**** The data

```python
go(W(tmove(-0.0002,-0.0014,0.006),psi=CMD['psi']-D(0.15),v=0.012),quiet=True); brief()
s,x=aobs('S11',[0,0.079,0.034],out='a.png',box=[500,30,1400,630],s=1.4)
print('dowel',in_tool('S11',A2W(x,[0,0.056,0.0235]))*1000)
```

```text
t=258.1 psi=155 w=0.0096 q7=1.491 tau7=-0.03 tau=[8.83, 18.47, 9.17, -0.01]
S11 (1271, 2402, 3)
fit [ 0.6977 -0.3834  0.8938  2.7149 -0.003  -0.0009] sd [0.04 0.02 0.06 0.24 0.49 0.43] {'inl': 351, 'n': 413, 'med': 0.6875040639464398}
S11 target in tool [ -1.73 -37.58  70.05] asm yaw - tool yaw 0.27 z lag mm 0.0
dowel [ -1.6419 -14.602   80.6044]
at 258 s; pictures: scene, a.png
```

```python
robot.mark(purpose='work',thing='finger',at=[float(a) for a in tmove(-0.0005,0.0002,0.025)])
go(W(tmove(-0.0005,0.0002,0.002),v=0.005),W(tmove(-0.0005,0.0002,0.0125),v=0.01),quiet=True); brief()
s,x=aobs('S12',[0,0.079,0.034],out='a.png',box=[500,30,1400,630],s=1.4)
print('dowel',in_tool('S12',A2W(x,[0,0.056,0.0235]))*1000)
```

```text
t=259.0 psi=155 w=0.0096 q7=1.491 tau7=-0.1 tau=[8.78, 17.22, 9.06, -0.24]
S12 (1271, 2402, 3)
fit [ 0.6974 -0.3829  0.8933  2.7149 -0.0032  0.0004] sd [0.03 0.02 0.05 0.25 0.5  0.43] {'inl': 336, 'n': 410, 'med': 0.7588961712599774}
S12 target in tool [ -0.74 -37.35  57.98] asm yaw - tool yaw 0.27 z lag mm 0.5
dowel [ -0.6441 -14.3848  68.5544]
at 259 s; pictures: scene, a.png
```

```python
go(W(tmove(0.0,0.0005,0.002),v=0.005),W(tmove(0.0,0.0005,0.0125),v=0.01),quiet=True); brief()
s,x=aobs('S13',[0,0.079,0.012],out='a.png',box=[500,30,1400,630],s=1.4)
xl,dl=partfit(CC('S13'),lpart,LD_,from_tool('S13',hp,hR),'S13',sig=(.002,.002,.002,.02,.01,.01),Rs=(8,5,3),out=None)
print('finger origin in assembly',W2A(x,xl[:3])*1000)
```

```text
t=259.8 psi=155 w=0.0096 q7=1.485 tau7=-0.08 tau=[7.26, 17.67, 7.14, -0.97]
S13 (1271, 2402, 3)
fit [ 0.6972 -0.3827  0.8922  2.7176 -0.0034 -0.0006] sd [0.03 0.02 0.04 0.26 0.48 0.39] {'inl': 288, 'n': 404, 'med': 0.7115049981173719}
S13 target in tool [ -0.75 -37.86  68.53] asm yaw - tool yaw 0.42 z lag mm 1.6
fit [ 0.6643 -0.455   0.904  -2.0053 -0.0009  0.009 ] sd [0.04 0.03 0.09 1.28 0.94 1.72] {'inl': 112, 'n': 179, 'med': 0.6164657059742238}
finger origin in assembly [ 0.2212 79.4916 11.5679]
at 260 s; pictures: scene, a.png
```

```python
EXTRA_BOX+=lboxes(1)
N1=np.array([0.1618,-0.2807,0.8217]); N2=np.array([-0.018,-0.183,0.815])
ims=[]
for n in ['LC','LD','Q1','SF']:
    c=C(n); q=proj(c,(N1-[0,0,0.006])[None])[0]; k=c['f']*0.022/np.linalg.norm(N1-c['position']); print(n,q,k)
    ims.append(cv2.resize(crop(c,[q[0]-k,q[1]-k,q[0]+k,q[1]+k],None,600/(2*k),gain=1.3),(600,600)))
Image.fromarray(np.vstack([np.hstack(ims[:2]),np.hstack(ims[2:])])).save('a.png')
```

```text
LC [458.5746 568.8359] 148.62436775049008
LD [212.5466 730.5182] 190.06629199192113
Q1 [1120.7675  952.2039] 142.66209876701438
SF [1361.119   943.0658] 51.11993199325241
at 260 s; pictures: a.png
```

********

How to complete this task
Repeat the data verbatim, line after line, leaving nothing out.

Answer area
```python
go(W(tmove(-0.0002,-0.0014,0.006),psi=CMD['psi']-D(0.15),v=0.012),quiet=True); brief()
s,x=aobs('S11',[0,0.079,0.034],out='a.png',box=[500,30,1400,630],s=1.4)
print('dowel',in_tool('S11',A2W(x,[0,0.056,0.0235]))*1000)
```

```text
t=258.1 psi=155 w=0.0096 q7=1.491 tau7=-0.03 tau=[8.83, 18.47, 9.17, -0.01]
S11 (1271, 2402, 3)
fit [ 0.6977 -0.3834  0.8938  2.7149 -0.003  -0.0009] sd [0.04 0.02 0.06 0.24 0.49 0.43] {'inl': 351, 'n': 413, 'med': 0.6875040639464398}
S11 target in tool [ -1.73 -37.58  70.05] asm yaw - tool yaw 0.27 z lag mm 0.0
dowel [ -1.6419 -14.602   80.6044]
at 258 s; pictures: scene, a.png
```

```python
robot.mark(purpose='work',thing='finger',at=[float(a) for a in tmove(-0.0005,0.0002,0.025)])
go(W(tmove(-0.0005,0.0002,0.002),v=0.005),W(tmove(-0.0005,0.0002,0.0125),v=0.01),quiet=True); brief()
s,x=aobs('S12',[0,0.079,0.034],out='a.png',box=[500,30,1400,630],s=1.4)
print('dowel',in_tool('S12',A2W(x,[0,0.056,0.0235]))*1000)
```

```text
t=259.0 psi=155 w=0.0096 q7=1.491 tau7=-0.1 tau=[8.78, 17.22, 9.06, -0.24]
S12 (1271, 2402, 3)
fit [ 0.6974 -0.3829  0.8933  2.7149 -0.0032  0.0004] sd [0.03 0.02 0.05 0.25 0.5  0.43] {'inl': 336, 'n': 410, 'med': 0.7588961712599774}
S12 target in tool [ -0.74 -37.35  57.98] asm yaw - tool yaw 0.27 z lag mm 0.5
dowel [ -0.6441 -14.3848  68.5544]
at 259 s; pictures: scene, a.png
```

```python
go(W(tmove(0.0,0.0005,0.002),v=0.005),W(tmove(0.0,0.0005,0.0125),v=0.01),quiet=True); brief()
s,x=aobs('S13',[0,0.079,0.012],out='a.png',box=[500,30,1400,630],s=1.4)
xl,dl=partfit(CC('S13'),lpart,LD_,from_tool('S13',hp,hR),'S13',sig=(.002,.002,.002,.02,.01,.01),Rs=(8,5,3),out=None)
print('finger origin in assembly',W2A(x,xl[:3])*1000)
```

```text
t=259.8 psi=155 w=0.0096 q7=1.485 tau7=-0.08 tau=[7.26, 17.67, 7.14, -0.97]
S13 (1271, 2402, 3)
fit [ 0.6972 -0.3827  0.8922  2.7176 -0.0034 -0.0006] sd [0.03 0.02 0.04 0.26 0.48 0.39] {'inl': 288, 'n': 404, 'med': 0.7115049981173719}
S13 target in tool [ -0.75 -37.86  68.53] asm yaw - tool yaw 0.42 z lag mm 1.6
fit [ 0.6643 -0.455   0.904  -2.0053 -0.0009  0.009 ] sd [0.04 0.03 0.09 1.28 0.94 1.72] {'inl': 112, 'n': 179, 'med': 0.6164657059742238}
finger origin in assembly [ 0.2212 79.4916 11.5679]
at 260 s; pictures: scene, a.png
```

```python
EXTRA_BOX+=lboxes(1)
N1=np.array([0.1618,-0.2807,0.8217]); N2=np.array([-0.018,-0.183,0.815])
ims=[]
for n in ['LC','LD','Q1','SF']:
    c=C(n); q=proj(c,(N1-[0,0,0.006])[None])[0]; k=c['f']*0.022/np.linalg.norm(N1-c['position']); print(n,q,k)
    ims.append(cv2.resize(crop(c,[q[0]-k,q[1]-k,q[0]+k,q[1]+k],None,600/(2*k),gain=1.3),(600,600)))
Image.fromarray(np.vstack([np.hstack(ims[:2]),np.hstack(ims[2:])])).save('a.png')
```

```text
LC [458.5746 568.8359] 148.62436775049008
LD [212.5466 730.5182] 190.06629199192113
Q1 [1120.7675  952.2039] 142.66209876701438
SF [1361.119   943.0658] 51.11993199325241
at 260 s; pictures: a.png
```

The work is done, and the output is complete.